Dali leva les yeux au ciel.
Kéan ricana :
— Est-ce que je peux espérer tenir mon neveu dans mes bras ?
— Non.
La voix de Dali se mêla à la mienne. Qui aurait cru qu'elle serait une maman poule ? Pas moi. Mais j'adorais ça. Ce côté protecteur et mauvais.
Ça me faisait bander continuellement. Une vraie torture physique et psychologique.
— C'est n'importe quoi, grommela Kéan, jetant un regard envieux à son neveu.
— Arrête de te plaindre. Le voir devrait te suffire. Regarde-moi sa bouille trop choupinette.
Pouah. N'importe qui m'aurait vu en cet instant aurait douté que j'étais une Main sanguinaire et meurtrière.
— Mon petit Nino. Gouzi, gouzi.
Je le soulevai pour frotter mon nez contre son ventre et Dali grogna :
— Pas un jouet. Donne.
Je fis la moue et lui cédai notre fils. Elle disparut dans la cuisine. Kéan regarda son poignet et éclata de rire lorsque je m'éloignai pour aller rejoindre Dali.
— Tu finiras peut-être par tenir plus de dix secondes la prochaine fois, lâcha-t-il, complètement hilare.
— Petit con, marmonnai-je.
Je rejoignis ma femelle dans la cuisine et passai mes bras autour de son ventre.
La grossesse n'avait pas été facile et Dali avait détesté craquer aussi souvent à cause des hormones. Elle l'avait quasiment toujours fait en ma seule présence ; elle se serait trop haïe de le faire devant les autres.
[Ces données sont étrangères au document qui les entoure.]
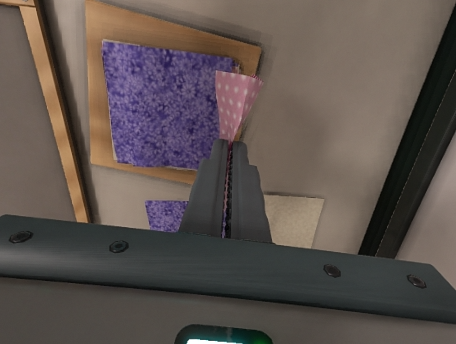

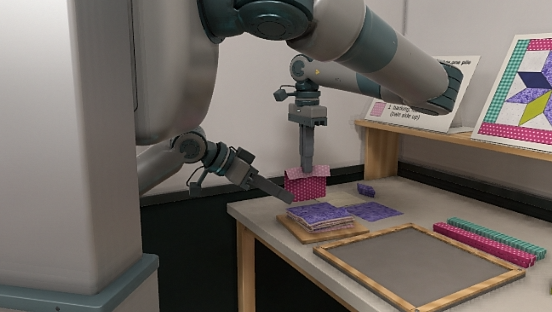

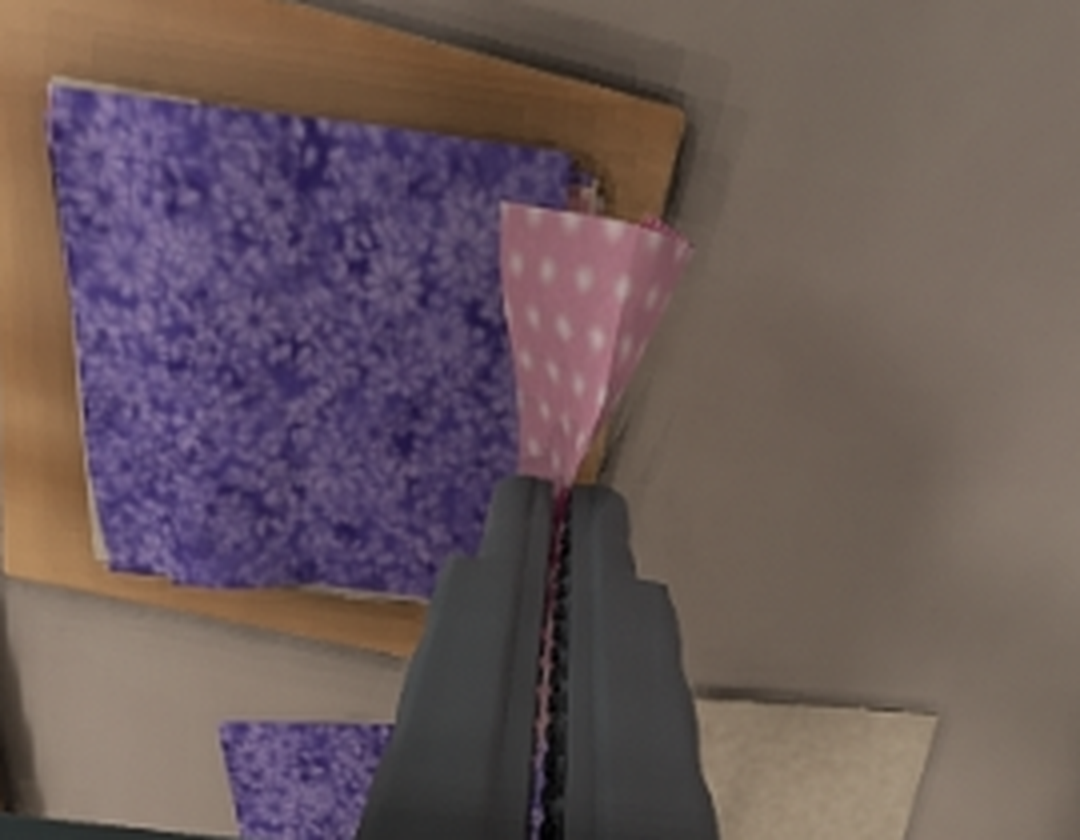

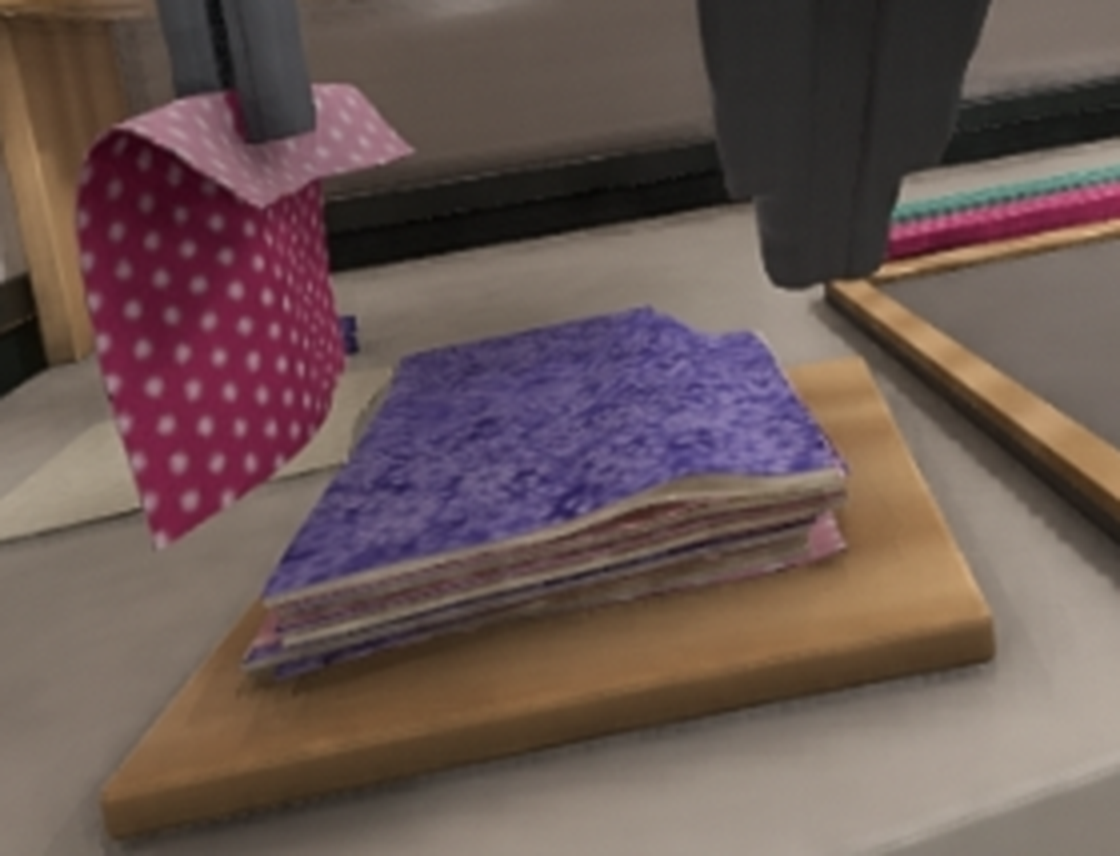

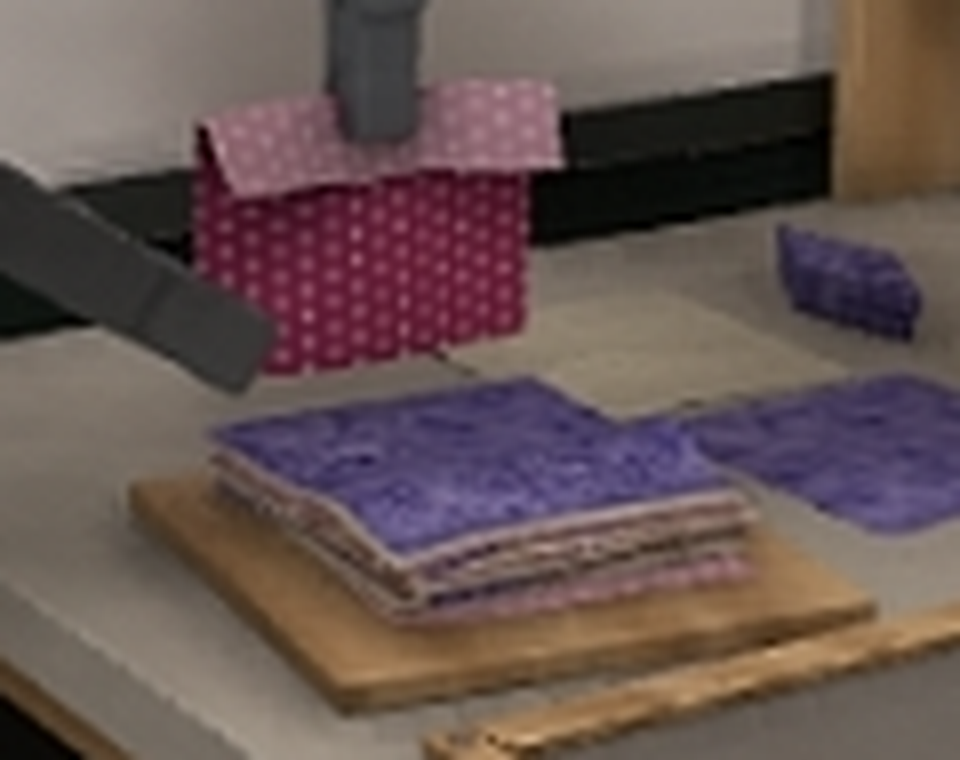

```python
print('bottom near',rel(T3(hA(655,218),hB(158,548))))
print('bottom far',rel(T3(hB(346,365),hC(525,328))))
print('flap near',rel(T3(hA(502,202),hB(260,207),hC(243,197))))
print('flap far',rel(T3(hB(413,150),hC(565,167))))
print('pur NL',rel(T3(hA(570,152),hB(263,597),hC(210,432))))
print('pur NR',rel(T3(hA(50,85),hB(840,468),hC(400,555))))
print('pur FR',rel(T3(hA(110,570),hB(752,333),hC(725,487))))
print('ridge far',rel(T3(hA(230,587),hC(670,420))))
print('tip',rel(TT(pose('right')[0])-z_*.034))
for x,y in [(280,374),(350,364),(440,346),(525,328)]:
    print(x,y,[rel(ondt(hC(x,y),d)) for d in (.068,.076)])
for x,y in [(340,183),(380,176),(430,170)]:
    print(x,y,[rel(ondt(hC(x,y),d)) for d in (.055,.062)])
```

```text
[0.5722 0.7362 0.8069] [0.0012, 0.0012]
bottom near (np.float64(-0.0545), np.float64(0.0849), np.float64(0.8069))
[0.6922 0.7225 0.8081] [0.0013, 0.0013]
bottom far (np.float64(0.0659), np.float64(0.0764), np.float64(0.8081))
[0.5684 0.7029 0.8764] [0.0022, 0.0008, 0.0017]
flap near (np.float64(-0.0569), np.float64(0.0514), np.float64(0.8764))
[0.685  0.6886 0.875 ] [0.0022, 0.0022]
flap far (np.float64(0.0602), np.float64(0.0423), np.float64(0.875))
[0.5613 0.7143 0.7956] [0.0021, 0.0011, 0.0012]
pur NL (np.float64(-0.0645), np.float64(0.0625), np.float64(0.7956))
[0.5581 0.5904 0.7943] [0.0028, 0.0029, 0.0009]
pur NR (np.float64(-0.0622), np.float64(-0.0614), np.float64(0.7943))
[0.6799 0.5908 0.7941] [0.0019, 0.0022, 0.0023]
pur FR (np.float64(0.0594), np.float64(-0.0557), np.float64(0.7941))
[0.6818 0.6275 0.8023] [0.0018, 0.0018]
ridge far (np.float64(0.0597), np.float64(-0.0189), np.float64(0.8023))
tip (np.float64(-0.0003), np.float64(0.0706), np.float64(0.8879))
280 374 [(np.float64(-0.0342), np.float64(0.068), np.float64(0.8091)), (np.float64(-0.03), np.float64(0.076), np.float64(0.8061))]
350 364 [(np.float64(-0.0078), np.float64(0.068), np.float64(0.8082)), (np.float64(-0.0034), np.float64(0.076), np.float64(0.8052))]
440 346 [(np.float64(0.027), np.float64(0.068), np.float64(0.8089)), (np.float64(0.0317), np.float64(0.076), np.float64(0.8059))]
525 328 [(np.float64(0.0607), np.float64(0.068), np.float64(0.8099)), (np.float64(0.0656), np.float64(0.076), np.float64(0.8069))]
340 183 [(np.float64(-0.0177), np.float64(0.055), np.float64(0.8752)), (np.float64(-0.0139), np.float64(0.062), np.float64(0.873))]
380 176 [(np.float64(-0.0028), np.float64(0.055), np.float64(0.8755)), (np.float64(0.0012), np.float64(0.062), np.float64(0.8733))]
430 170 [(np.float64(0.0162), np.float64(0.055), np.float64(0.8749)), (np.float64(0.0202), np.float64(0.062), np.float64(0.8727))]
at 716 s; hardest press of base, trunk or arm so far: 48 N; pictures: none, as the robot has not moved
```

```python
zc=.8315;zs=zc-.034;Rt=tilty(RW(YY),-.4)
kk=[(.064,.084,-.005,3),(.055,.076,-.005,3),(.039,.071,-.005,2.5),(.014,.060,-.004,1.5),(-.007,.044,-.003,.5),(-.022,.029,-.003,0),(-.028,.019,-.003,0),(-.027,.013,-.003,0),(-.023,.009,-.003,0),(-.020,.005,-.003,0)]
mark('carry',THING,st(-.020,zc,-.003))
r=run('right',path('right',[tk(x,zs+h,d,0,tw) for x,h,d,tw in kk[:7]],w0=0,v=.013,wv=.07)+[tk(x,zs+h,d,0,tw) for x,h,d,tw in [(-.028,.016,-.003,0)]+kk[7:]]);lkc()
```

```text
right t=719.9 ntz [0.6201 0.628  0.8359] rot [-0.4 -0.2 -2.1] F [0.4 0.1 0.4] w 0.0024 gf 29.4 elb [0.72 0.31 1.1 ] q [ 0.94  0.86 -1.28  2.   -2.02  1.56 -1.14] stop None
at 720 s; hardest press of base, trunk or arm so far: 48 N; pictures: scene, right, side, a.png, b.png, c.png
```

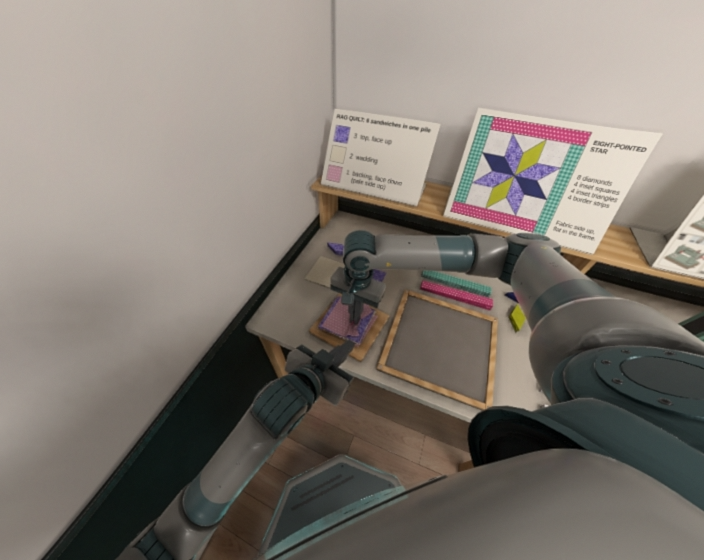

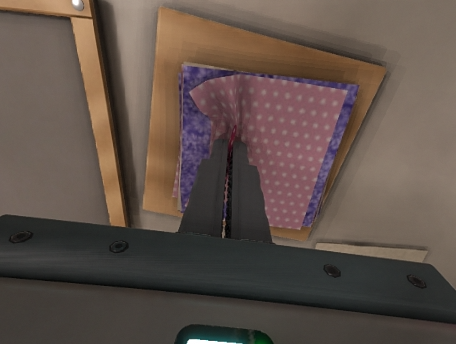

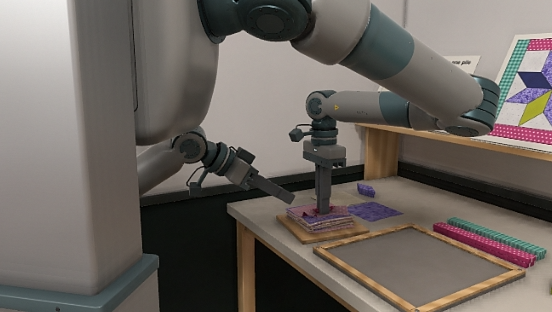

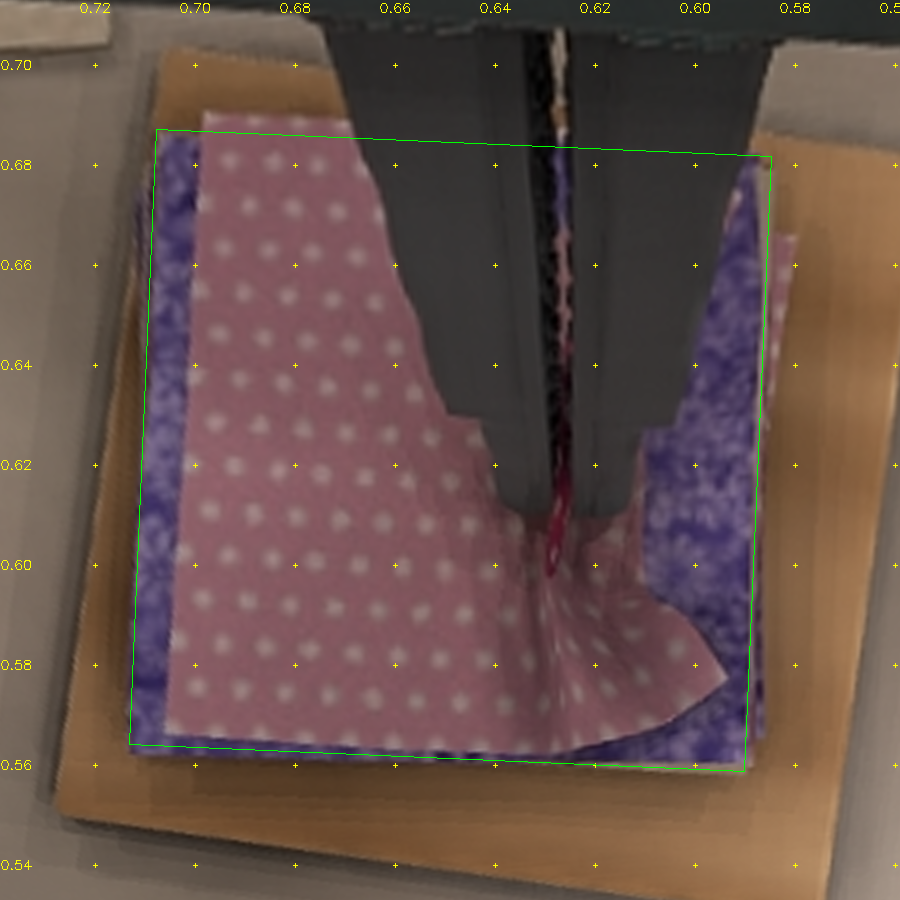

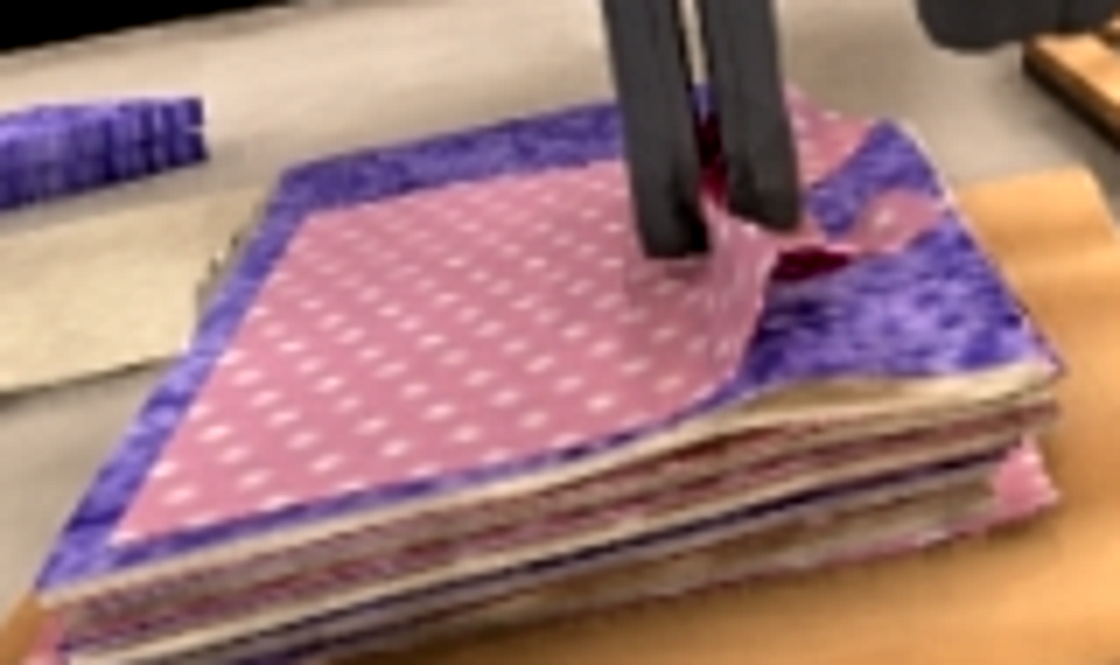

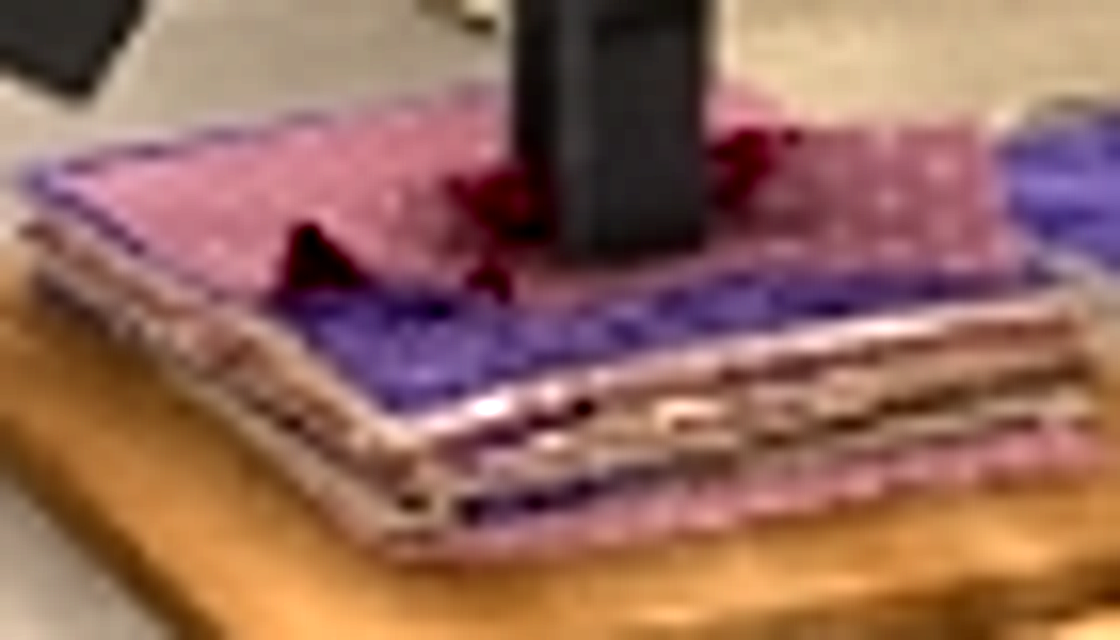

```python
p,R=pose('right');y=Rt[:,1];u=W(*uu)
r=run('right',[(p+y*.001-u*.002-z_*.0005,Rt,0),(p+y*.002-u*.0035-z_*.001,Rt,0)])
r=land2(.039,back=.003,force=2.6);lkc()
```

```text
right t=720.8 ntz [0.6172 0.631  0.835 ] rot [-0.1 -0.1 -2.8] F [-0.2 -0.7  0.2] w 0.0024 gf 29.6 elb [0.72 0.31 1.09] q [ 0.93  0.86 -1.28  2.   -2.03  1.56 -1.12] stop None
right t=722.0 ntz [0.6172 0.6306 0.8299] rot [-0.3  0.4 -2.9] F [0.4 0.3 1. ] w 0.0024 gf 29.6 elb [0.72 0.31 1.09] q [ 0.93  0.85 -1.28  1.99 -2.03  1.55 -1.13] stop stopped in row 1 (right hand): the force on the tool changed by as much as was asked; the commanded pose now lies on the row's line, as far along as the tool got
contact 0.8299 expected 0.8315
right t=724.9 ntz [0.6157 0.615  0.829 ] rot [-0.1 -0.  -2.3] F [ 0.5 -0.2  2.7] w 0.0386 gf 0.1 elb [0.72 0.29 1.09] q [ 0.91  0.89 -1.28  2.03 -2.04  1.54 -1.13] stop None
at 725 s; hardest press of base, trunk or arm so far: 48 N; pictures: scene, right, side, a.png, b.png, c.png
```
Je frottai ma joue contre la sienne et senti la présence de Yahto dehors.
— Il ne s'approche pas de Nino.
Je levai les yeux au ciel.
— C'est son grand-père, qu'est-ce tu voudrais qu'il lui fasse ?
Le regard blasé que Dali me lança en disait long.
Elle n'était pas prête de laisser notre fils à n'importe qui.
Parce qu'il n'était pas n'importe qui.
Après tout, il était fils d'une Régente, descendante de la première lignée de loups, et d'une des premières Mains des États-Unis.
Qu'est-ce que j'avais dit ? Ce petit était parfait. Forcément.